Disco-Drums, dazwischen Latinoklänge,
dröhnen weit über die Plaça Mallorca hinaus. Polizisten regeln den
Verkehr, Menschen rücken weiße Plastikstühle vor der
Riesen-Leinwand in Position: „Public Viewing”-Start in Inca ist
zwar erst in anderthalb Stunden. Fiesta ist schon jetzt.
Die Farbe Rot ist allgegenwärtig, auf T-Shirts, Fahnen,
Perücken. Letzte Hand anlegen, die Gesichter wollen schließlich
noch bemalt werden. Familien, alte Leute, Rollstuhlfahrer und jede
Menge Kinder aller Altersstufen bevölkern allmählich den Platz.
Dass die Großleinwand um 20.25 Uhr immer noch dunkel ist, scheint
hier keinen zu stören, die Kommentatorenstimme ist ja schließlich
schon zu hören. Als sich aber bei Ertönen der Nationalhymnen immer
noch nichts tut, regt sich langsam ein Verdacht. Und tatsächlich:
technischer Defekt. Geguckt wird nun rechts neben der Leinwand auf
dem kleinen Flachbildschirm – bis zur zweiten Halbzeit, wie die
„Technik” kurz darauf gar nicht kleinlaut bekannt gibt.

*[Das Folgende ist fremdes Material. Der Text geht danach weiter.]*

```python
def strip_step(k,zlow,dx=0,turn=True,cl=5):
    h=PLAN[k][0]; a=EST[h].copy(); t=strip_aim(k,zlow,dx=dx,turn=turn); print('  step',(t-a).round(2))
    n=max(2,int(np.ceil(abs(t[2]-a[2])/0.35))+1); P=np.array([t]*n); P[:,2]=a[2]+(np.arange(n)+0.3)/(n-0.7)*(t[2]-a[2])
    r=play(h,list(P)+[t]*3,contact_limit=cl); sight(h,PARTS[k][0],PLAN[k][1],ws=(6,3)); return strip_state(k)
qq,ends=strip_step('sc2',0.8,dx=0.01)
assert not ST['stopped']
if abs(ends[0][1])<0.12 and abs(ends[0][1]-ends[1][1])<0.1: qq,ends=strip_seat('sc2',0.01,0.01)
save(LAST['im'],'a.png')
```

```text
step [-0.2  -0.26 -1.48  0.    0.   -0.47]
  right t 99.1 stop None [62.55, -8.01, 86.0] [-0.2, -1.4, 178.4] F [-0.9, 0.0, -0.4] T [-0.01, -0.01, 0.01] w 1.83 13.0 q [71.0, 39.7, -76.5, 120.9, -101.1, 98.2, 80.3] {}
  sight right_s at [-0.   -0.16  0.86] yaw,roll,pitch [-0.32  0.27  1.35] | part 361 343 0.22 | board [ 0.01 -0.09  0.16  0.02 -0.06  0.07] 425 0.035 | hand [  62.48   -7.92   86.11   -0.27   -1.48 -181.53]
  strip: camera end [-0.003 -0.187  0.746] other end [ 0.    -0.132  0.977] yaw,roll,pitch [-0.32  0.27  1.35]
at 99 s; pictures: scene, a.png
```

Macht nichts, das Spiel der Spanier scheint, so kommt es
zumindest den Zuschauern vor, eh auch meistens auf der rechten
Hälfte des Rasens, vor dem deutschen Tor, stattzufinden: Schon um
20.35 Uhr die erste Torchance für Spanien: Ein lautes „Uhii” geht
durch die Menge, knapp daneben. Ab 20.50 Uhr mehren sich die
Aufmunterungsrufe für den, der später die Ecke fürs entscheidende
Tor schießen soll: „Otra vez, Xavi. Mach's noch einmal, Xavi.” Die
Stimmung ist schon jetzt so aufgeheizt, dass die Mehrheit auf ihrem
weißen Plastik sitzen bleibt und sich mit „Ton-”Fußball
zufriedengibt. Was Außenstehenden spanisch vorkommen mag, ist
Fiesta-Wille pur – komme da, was will. Und es kommt.
Die zweite Halbzeit, die nun tatsächlich auf Großleinwand
genossen werden kann, entwickelt sich zunehmend zum Rausch, der auf
ein Wunder setzt: „Villa-Villa, Villa-Maravilla” ertönt es immer
wieder aus Hunderten von Kehlen, obwohl ihr Held, der Torschütze,
später Puyol heißen soll. Während die Deutschen gleich zu Beginn
der zweiten Halbzeit Boateng gegen Jansen austauschen, scheinen
ihre Helden im roten Trikot eine Torchance nach der anderen zu
haben. „Vamonos, vamonos” feuern sie ihre Mannschaft immer wieder
an und „A por ellos, olé”: Auf sie mit Gebrüll. Kurz vor 22 Uhr
erlöst Puyol die Menge: Der Jubel auf der Plaça Mallorca nach dem
spanischen Tor ist ohrenbetäubend.
Die letzte Viertelstunde bleibt nervenaufreibend, die Deutschen
werden besser. Wann immer Podolski im Bild ist, wird ein
„peligroso”- und „atención”-Raunen hörbar: Vorsicht, gefährlich.
Unterschätzt wird der starke Gegner aus Alemania keine Sekunde. Der
Countdown läuft, noch fünf, bald drei Minuten. Und während Jogi
Löws betroffenes Gesicht in Großaufnahme von der Leinwand blickt,
skandiert die begeisterte Menge: „Este Xavi, fiesta!” Und die geht
nach dem Schlusspfiff nahtlos weiter.